Mendidik seorang anak perempuan adalah salah satu investasi terbaik yang dapat dilakukan oleh keluarga, masyarakat, dan negaranya. Kita tahu bahwa mendidik anak perempuan secara khusus dapat memulai lingkaran perkembangan yang baik. Hal ini akan mengubah prospek pendidikan bagi perempuan di seluruh dunia.

Perempuan tidak hanya ingin mencapai kesuksesan yang luar biasa di bidangnya, tapi juga memainkan peran penting dalam mendorong kesetaraan gender dan reformasi pendidikan. Namun, tantangan yang menghambat tentu masih ada. Melansir dari Times Higher Education, berikut ini tantangan yang kerap ditemui perempuan di dunia pendidikan.

2 dari 4 halaman

1. Konflik antara tanggung jawab keluarga dan pengembangan karier

Membagi tanggung jawab antara keluarga dan karier. (Foto: Freepik)

Di banyak budaya, pandangan tradisional masih mempengaruhi ekspektasi sosial dan persepsi diri perempuan. Penelitian menunjukkan bahwa karena tanggung jawab keluarga yang sangat besar, hingga 83% perempuan mengalami kesulitan untuk berkomitmen penuh terhadap kariernya, dan sering kali merasa terpecah antara rumah dan tempat kerja.

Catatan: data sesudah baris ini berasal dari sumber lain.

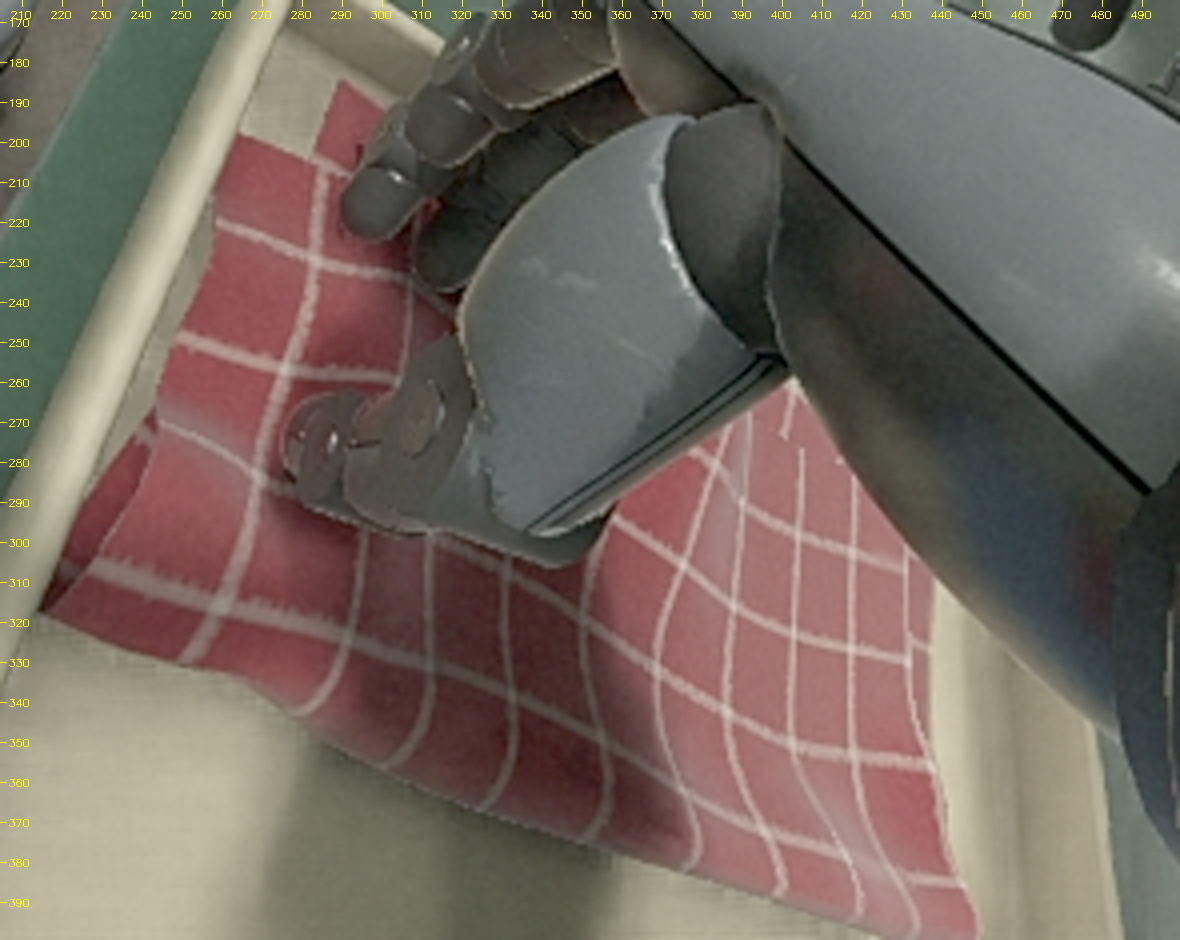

Peran perempuan dibentuk secara tidak kasat mata, semakin dalam dan disadari bahwa perempuan dapat mencapai posisi yang lebih tinggi dan keterlibatan masyarakat yang lebih besar. Meskipun demikian, dalam menyeimbangkan keluarga dan karier harus melakukan semua tugas rumah tangga, mengurus anak, serta mengatur pendidikan dan pekerjaan secara bersamaan.

3 dari 4 halaman

2. Takut gagal dan ragu-ragu

Perempuan takut gagal. (Foto: Freepik)

Di tempat kerja, suara dan perspektif perempuan sering kali diabaikan dan mereka ragu untuk mengungkapkan ide, takut gagal, dan cenderung menghindari risiko. Dikelilingi oleh lingkungan eksternal seperti itu, banyak perempuan memaksakan pembatasan diri sehingga menghilangkan kesempatan untuk mengekspresikan diri dan diakui.

 

3. Lingkungan periferal bias terhadap perempuan

Di lingkungan sekitar, perempuan sering kali dipengaruhi oleh bias yang tidak disadari dan stereotip negatif. Ada kepercayaan umum bahwa perempuan kurang memiliki ketegasan dan hal ini membatasi perkembangan perempuan, serta kemajuan ke posisi yang lebih tinggi. Seringkali, perempuan harus secara signifikan melebihi kinerja rekan laki-laki agar dapat dipertimbangkan untuk promosi.

4 dari 4 halaman

4. Kurangnya pendidikan kesetaraan gender

Kesetaraan gender. (Foto: Freepik)

Bahkan saat ini, kursus pendidikan gender jarang dimasukkan dalam kurikulum pendidikan tinggi dan program latihannya yang terbatas. Banyak perempuan yang kurang memiliki persiapan psikologis dan strategi menghadapi tantangan ketika memasuki dunia kerja atau bercita-cita untuk menduduki posisi kepemimpinan.

 

5. Kesulitan berintegrasi ke dalam lingkaran sosial yang didominasi laki-laki

Kurangnya keterwakilan berarti bahwa kepemimpinan dan lingkungan sosial didominasi oleh laki-laki. Di beberapa masyarakat dan budaya, terdapat ekspektasi umum terhadap perempuan untuk bersikap lembut, patuh, dan sensitif. Akibatnya, para pemimpin perempuan merasa kesulitan untuk berintegrasi ke dalam lingkaran sosial yang didominasi laki-laki, dan kesulitan mengakses informasi, jaringan, dan sumber daya pada tingkat yang lebih tinggi.